Hazret-i Ömer ve Humus Valisi

Hakan Albayrak

İnternet haber sitesi habertaraf.com'da Fahrettin Dağlı, "Ömer Bin Abdülaziz'den Günümüze" diye bir yazı yazdı.

"Türkiye nüfusunun yarısından fazlasının yoksulluk ve açlık sınırında bulunduğu bu günümüzde hükümet edenlerin günlük hayatlarındaki yaşam biçimlerini ona göre düşünmeleri ve tanzim etmeleri gerekir. Akıl ve tefekkür sahiplerinin idarecilerden beklediği tavır bu" diye başlıyor"

Hz. Ömer Bin Hattab (radyallahu anh) ve Ömer Bin Abdülaziz (rahmetullahi aleyh) örnekleri üzerinden, günümüz devlet adamlarına derslere devam ediyor"

"Korkarım, kendinizi en iyi hissettiğiniz bir zamanda, en yıkılmaz bildiğiniz bir zamanda ayaklarınızın kaydığına tanıklık edersiniz. Böyle bir akıbetten Allah korusun" cümleleriyle bitiyor.

Nefis bir yazı.

Okurken, "Hayat'ü-s Sahabe"nin Hazret-i Ömer'le ilgili sayfalarını hatırladım.

O sayfalardan bir sayfa:

"Ömer bin Hattab radıyallahu anh, hac mevsiminde halkın ahvâlini incelemek için aralarına çıkmıştı. Bir ara Humus halkı yanından geçtiler.
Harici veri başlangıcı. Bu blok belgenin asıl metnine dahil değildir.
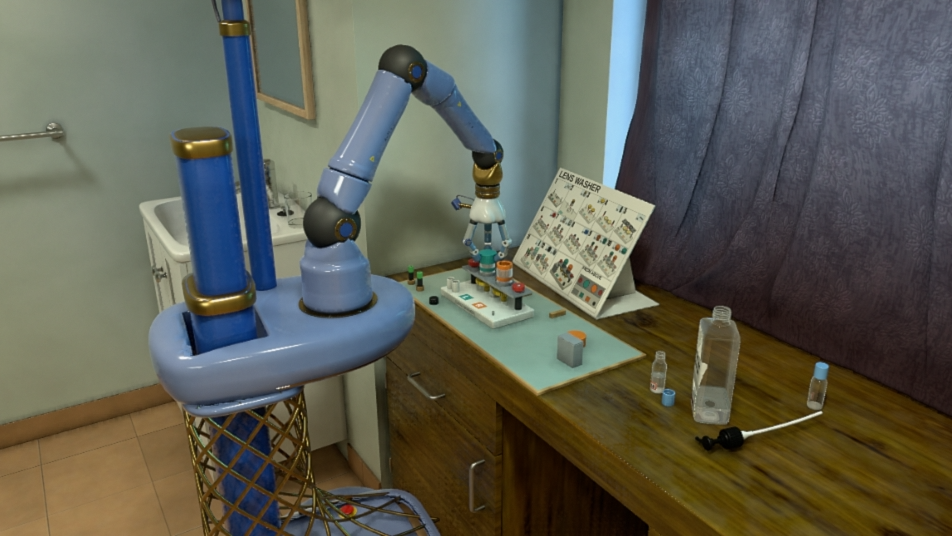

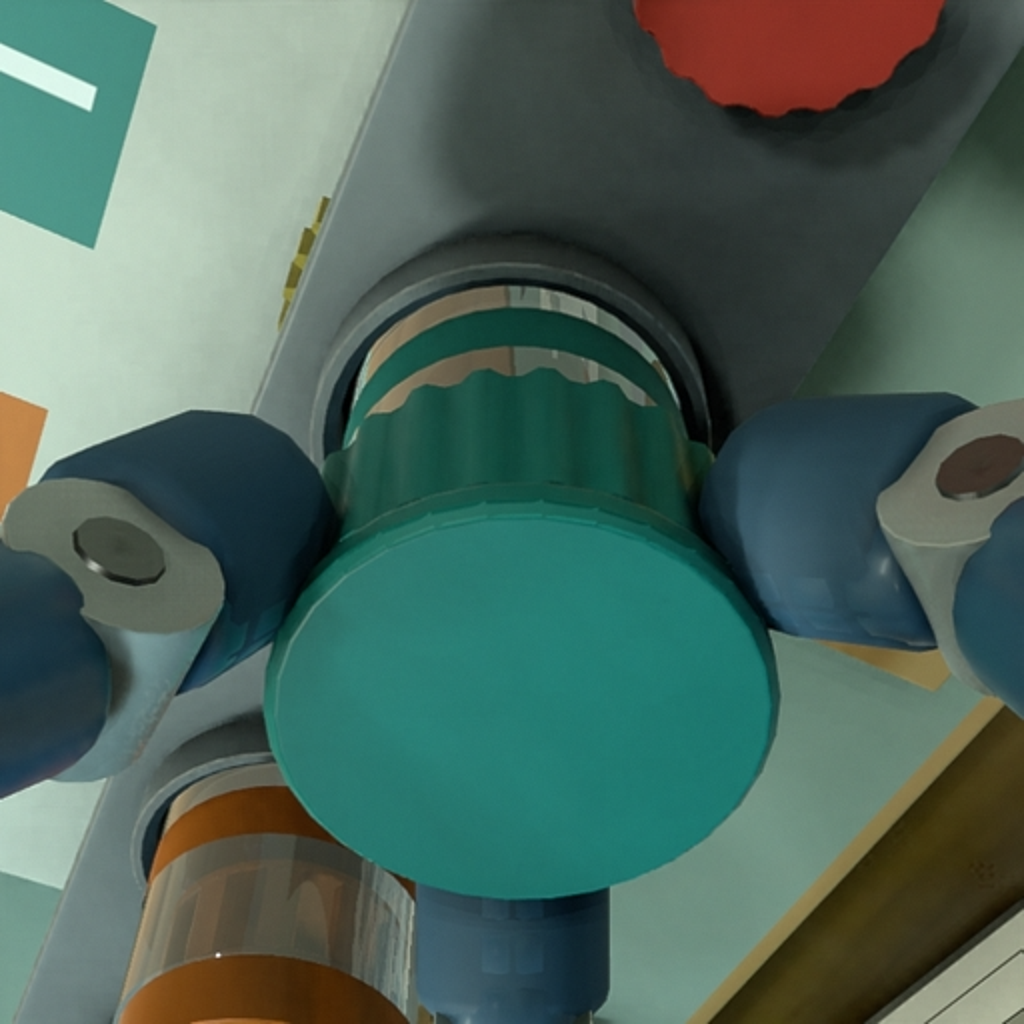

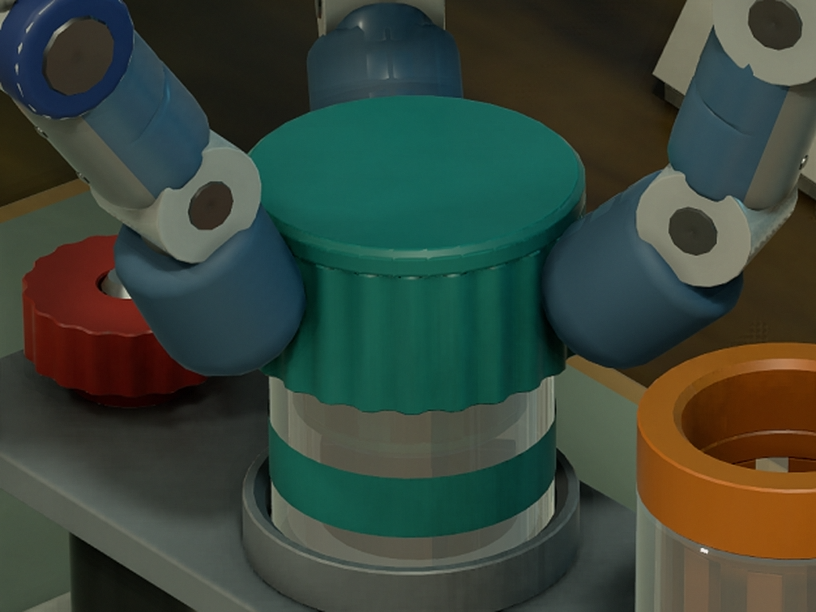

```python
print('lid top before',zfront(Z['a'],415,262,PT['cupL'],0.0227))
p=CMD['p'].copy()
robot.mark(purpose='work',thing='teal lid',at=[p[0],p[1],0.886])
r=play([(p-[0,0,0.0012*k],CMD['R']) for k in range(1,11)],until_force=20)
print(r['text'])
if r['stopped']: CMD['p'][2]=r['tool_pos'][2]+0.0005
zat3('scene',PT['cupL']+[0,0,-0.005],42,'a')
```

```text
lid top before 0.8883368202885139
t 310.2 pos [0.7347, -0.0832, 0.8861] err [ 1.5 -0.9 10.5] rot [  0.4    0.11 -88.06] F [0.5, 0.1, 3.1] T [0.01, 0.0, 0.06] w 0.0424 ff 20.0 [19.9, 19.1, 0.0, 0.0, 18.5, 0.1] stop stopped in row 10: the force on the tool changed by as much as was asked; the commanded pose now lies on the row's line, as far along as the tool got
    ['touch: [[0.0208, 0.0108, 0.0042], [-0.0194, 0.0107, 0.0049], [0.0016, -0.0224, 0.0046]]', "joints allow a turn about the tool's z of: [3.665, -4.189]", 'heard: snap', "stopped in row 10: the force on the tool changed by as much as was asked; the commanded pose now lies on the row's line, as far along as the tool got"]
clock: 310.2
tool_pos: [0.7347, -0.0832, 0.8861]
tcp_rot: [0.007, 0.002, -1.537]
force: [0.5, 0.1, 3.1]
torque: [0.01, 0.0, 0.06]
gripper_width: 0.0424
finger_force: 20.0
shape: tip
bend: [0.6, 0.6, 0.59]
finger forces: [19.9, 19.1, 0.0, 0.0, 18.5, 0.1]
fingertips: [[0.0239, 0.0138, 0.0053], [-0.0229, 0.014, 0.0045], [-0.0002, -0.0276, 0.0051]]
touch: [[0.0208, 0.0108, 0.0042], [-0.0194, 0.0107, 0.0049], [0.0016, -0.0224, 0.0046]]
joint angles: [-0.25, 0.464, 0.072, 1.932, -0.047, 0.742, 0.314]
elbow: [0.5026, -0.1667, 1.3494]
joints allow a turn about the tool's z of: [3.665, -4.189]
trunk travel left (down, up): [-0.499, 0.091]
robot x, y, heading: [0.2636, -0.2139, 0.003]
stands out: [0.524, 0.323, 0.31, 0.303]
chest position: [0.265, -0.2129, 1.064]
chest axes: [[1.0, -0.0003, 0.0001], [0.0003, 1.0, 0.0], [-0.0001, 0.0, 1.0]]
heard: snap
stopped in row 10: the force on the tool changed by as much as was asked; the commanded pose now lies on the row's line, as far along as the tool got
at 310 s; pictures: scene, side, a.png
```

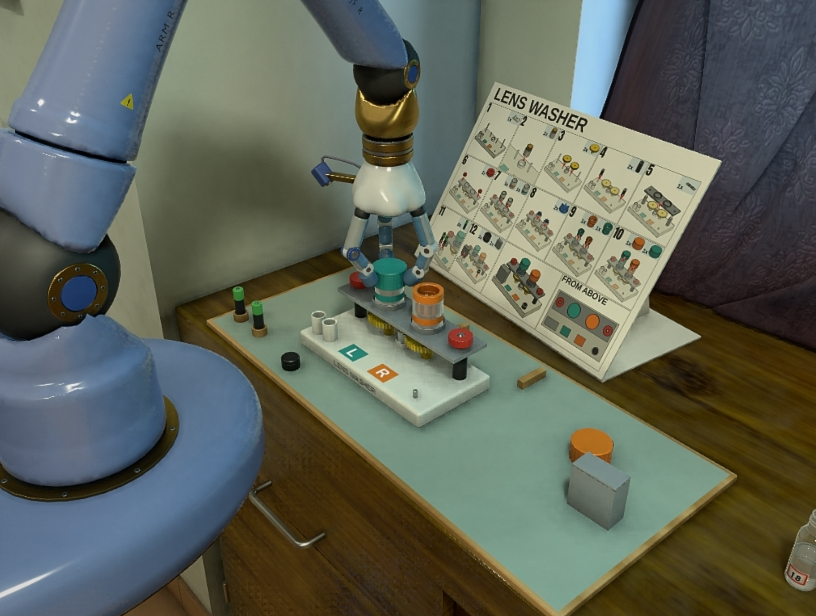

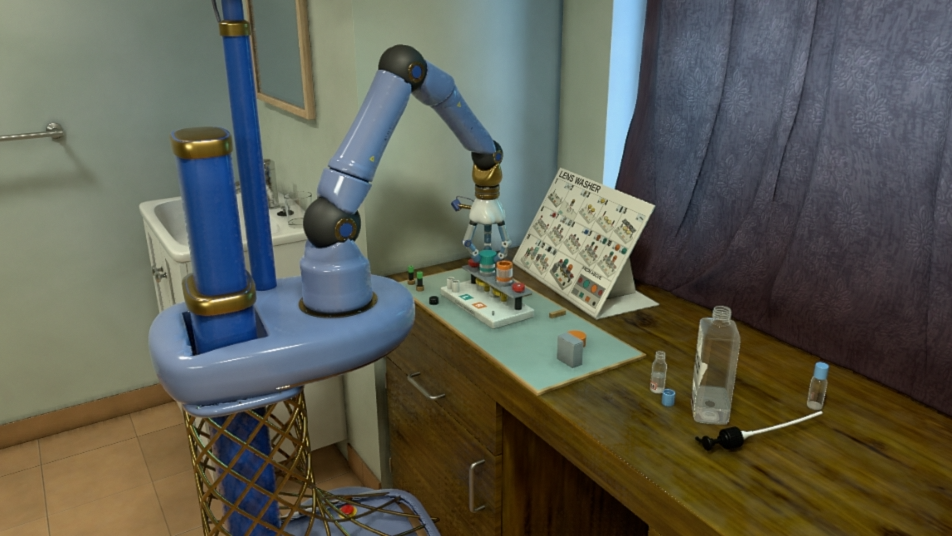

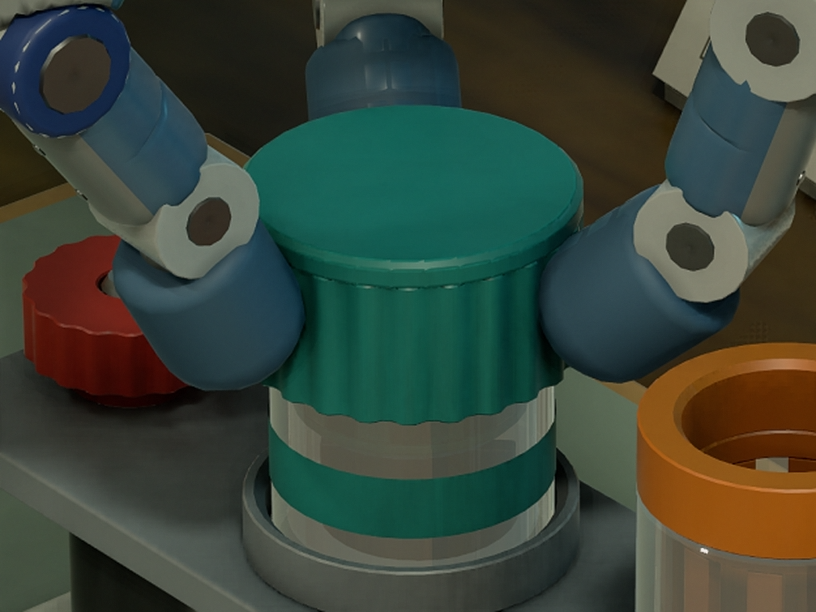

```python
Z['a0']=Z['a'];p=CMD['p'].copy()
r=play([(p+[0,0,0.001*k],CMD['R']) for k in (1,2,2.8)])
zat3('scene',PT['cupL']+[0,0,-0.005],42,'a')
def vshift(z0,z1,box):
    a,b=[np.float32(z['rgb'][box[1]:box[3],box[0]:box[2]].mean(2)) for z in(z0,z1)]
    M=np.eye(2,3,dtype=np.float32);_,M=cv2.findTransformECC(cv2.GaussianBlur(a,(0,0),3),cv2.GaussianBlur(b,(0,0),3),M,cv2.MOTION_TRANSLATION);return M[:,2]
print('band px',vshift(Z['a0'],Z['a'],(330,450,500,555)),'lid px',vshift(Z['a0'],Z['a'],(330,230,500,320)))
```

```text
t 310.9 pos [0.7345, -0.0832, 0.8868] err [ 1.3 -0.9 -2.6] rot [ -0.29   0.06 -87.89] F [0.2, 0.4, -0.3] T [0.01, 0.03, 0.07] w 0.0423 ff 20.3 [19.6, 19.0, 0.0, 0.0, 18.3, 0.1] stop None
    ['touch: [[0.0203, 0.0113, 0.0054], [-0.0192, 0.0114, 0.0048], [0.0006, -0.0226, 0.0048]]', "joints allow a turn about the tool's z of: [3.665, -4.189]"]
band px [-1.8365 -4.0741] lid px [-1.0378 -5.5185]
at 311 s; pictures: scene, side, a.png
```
Onlara:

- Vâliniz nasıldır? diye sordu.

Onlar:

- Çok iyidir. Ancak kendine has bir şahnüşîn yaptırmış olup orada oturmaktadır, dediler.

Bunun üzerine Ömer, Humus Vâlisi'ne bir mektup yazdı, postacıya da Humus'a varır varmaz vâlinin şahnüşînini yakmasını emretti. Postacı Humus'a vardığı zaman mektubu daha vâliye vermeden odun toplayıp şahnüşînin kapısını yaktı. Vâliye durumu bildirdiler.

Vâli:

- Elçidir, ona karışmayın, dedi.

Postacı sonra ona mektubu verince, mektubu daha elinden bırakmadan Ömer'in yanına gitmek üzere atına binip yola çıktı.

Ömer onu görür görmez:

- Benim ardıma düş, dedi ve onu Harre denilen çöle götürdükten sonra -ki orası zekât develerinin otlanıp kaldıkları yerdi- ona:

- Çıkar o üstündeki elbiseni, dedi.

Ondan sonra ona deve tüyünden yapma çizgili bir aba vererek:

- Al bunu giy ve kuyudan su çekip develeri sula, dedi.

Adam da yorulup ter dökünceye kadar kuyudan su çekti. Ondan sonra Ömer:

- Sen ne zamandan beri Humus Vâlisi bulunuyorsun? diye sordu.

Adam:

- Ben daha yeni tâyin edildim, dedi.

Ömer radıyallahu anh:

- Bunun için mi sen, yoksul, dul ve öksüzleri unutup da yüksek köşklerde oturuyorsun. İşine dön. Fakat bir daha böyle bir iş yaptığını işitmeyeyim, dedi."